Martwicie się, że może niektórych dotknąć brak dodatków w grudniu? Szczerze Wam życzę aby to był jedyny Wasz problem. Serio.

Rozumiecie już dlaczego przy odrobinie zdrowego rozsądku ludzie nie pakowali się w twór zwany WPM? Rozumiecie już dlaczego żaden POLICYJNY bloger nie wspierał tej inicjatywy. Dalej będziecie fanatycznie przekonywać, że Nieder to był Mojżesz, który wyprowadził uciśniony lud do krainy wiecznej szczęśliwości?

Rozumiecie już dlaczego NSZZP nie chciał z nimi gadać? Czy teraz ktoś krytykuje związkowców ze Straży Graniczej za ostrzeżenia?

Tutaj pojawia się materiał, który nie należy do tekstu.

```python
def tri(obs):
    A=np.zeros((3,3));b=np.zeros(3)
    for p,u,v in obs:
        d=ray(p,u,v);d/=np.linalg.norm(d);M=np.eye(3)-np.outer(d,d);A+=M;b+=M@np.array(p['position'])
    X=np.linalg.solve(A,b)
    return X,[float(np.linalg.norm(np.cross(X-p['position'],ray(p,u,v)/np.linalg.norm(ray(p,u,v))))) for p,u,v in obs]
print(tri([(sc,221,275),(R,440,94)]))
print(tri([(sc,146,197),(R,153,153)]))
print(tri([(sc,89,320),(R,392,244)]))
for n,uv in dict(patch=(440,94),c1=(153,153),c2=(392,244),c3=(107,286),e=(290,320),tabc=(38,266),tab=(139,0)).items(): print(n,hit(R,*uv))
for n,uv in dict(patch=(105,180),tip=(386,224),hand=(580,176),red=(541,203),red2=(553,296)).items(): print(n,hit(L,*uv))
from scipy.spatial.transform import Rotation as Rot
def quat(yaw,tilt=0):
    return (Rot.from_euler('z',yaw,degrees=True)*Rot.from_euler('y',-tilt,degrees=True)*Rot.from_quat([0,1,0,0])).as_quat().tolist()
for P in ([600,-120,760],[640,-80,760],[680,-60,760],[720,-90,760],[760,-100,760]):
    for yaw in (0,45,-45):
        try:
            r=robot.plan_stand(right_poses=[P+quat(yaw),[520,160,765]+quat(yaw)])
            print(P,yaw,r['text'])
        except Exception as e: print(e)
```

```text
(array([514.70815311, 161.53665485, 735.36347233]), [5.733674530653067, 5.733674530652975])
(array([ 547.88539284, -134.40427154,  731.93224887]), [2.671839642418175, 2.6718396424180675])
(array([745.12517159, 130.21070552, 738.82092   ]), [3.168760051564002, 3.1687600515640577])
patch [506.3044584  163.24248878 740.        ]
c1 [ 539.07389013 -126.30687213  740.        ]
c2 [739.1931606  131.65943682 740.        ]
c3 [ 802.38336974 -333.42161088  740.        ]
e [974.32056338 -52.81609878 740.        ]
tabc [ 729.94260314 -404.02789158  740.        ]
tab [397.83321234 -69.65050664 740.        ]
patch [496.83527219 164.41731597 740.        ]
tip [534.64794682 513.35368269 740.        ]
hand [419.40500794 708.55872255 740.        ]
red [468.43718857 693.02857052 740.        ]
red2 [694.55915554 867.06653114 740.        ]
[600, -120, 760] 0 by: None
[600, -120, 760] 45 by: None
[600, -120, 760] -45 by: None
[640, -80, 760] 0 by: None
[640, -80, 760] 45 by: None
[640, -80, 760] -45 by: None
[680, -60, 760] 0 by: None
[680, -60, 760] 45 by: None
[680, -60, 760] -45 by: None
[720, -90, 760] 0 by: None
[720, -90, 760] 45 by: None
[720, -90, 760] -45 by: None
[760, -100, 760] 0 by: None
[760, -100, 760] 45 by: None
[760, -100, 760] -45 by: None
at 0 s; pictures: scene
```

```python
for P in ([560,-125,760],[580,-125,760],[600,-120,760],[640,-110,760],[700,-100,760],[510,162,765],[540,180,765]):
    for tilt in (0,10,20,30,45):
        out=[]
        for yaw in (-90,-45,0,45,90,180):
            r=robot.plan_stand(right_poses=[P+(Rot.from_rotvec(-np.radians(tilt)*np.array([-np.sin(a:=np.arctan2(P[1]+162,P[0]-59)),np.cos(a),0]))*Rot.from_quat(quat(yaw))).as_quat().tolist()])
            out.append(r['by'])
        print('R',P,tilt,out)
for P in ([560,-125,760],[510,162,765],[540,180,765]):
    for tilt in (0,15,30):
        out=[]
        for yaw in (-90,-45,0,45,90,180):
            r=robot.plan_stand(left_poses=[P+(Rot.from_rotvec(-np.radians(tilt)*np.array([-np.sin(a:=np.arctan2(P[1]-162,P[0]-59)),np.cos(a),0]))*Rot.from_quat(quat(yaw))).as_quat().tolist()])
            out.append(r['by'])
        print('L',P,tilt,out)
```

Nie? Hmmm. Ciekawe dlaczego.

Policjanci zasługują na godne życie ale drogą do jego uzyskania nie może być przykładanie sobie lufy do skroni.

Robimy jako Policja wiele akcji uświadamiających społeczeństwo jak nie dać się oszukać na wnuczka, na policjanta, jak pilnować swoich danych itp. Tymczasem wielu z nas dało się złapać “na oddolny ruch”.

I teraz z gorzką satysfakcją… a nie mówiłem?